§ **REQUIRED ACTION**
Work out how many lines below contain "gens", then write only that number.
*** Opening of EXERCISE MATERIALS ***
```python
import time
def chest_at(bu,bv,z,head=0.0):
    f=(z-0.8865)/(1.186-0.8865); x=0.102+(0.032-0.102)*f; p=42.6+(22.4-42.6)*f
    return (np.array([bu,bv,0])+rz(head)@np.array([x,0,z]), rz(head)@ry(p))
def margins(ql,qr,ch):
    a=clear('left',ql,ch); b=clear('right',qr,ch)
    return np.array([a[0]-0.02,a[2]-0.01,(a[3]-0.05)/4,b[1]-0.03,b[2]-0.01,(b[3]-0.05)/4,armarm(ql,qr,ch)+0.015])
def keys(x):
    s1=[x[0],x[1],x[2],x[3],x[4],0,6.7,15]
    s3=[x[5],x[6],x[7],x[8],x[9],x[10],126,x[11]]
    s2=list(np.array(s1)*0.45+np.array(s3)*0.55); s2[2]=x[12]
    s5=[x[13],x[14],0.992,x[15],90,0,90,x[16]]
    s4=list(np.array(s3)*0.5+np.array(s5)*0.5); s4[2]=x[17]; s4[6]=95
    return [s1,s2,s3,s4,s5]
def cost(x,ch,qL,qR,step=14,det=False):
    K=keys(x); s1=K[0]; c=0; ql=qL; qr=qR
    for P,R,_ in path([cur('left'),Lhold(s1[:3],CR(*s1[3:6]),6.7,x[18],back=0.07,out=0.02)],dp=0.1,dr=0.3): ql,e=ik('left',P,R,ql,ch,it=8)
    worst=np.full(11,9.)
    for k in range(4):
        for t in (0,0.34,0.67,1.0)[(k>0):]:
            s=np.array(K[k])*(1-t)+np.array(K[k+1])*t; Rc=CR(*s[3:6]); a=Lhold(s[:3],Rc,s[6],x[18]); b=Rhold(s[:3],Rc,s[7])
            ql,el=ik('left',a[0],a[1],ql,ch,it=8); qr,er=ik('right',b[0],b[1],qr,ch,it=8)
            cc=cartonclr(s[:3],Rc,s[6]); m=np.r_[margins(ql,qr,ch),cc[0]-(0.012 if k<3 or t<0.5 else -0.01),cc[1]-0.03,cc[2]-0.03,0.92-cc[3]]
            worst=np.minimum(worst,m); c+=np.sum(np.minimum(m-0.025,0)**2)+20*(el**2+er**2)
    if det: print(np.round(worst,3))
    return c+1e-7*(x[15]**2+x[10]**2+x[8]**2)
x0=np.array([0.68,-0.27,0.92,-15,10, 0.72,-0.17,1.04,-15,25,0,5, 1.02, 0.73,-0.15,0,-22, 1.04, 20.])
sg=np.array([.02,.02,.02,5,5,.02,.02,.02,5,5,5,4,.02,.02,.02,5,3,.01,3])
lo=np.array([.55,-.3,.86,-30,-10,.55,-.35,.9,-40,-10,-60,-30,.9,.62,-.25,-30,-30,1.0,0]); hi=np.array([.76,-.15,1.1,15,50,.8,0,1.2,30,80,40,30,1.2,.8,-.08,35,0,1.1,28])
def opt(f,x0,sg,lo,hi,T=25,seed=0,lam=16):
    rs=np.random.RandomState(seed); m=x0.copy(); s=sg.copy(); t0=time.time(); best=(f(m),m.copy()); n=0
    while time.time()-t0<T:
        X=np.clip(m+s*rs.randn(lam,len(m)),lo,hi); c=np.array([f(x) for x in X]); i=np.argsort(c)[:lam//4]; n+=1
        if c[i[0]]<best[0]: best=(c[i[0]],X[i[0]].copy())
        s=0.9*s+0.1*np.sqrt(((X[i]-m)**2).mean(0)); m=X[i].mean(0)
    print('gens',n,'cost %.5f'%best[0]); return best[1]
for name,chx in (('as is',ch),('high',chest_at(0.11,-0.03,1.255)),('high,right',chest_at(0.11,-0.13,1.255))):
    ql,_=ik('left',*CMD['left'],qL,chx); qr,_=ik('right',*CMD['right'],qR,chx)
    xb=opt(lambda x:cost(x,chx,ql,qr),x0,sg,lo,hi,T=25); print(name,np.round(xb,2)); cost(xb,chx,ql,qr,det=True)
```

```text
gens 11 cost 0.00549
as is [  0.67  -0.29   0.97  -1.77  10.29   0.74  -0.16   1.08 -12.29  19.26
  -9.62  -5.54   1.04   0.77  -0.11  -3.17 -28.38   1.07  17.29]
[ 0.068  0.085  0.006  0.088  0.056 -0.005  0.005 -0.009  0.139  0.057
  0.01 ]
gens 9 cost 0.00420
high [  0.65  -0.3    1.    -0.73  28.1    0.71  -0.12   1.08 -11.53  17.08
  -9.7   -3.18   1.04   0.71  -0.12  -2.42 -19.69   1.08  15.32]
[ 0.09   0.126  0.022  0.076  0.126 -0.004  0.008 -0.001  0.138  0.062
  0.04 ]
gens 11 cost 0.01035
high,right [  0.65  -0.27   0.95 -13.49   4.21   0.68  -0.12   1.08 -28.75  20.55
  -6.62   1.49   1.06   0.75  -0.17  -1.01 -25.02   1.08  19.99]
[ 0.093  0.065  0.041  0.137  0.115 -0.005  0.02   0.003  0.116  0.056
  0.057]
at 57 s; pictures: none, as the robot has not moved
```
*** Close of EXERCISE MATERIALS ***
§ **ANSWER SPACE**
4